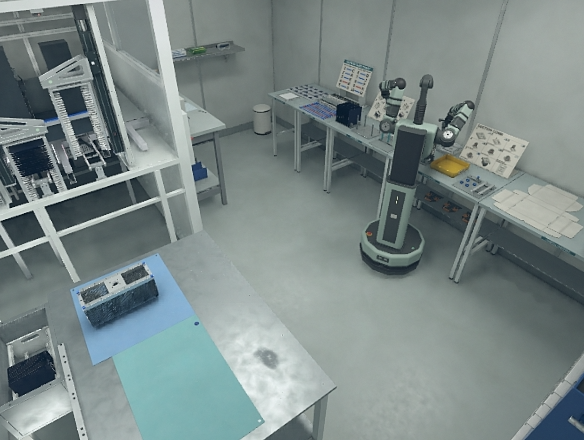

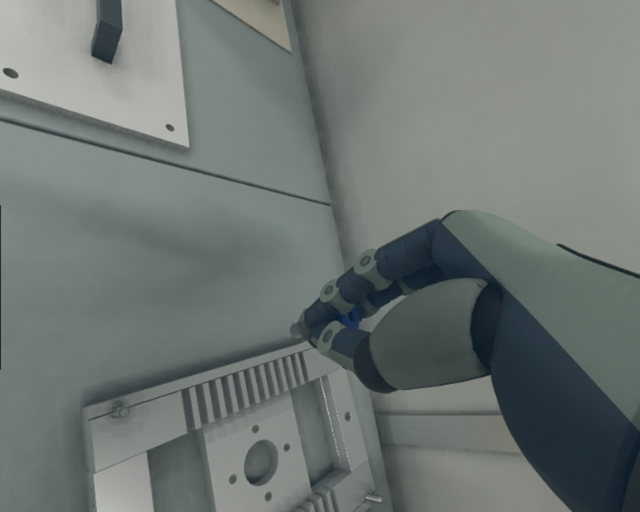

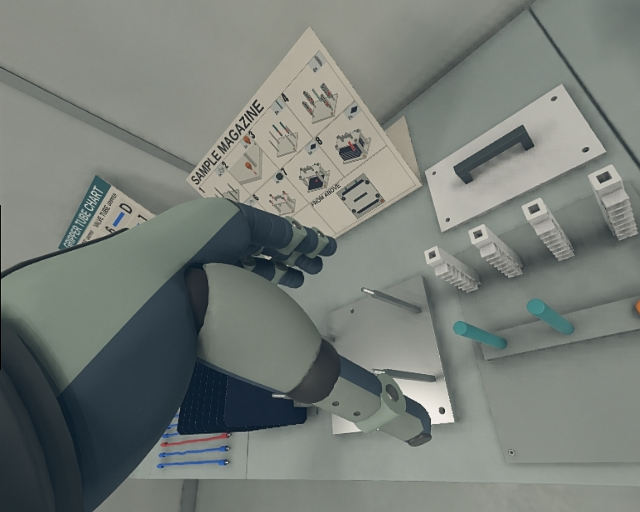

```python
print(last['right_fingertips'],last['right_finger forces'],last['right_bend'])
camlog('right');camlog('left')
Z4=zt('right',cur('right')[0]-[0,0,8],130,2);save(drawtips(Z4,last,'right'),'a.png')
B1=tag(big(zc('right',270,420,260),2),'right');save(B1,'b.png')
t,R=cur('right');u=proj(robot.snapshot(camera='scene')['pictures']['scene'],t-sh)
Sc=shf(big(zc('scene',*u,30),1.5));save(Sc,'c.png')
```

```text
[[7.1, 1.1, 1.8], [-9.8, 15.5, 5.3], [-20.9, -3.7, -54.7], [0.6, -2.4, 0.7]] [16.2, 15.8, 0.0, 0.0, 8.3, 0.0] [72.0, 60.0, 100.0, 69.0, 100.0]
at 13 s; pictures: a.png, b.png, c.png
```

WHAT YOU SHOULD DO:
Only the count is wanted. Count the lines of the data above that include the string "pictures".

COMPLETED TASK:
2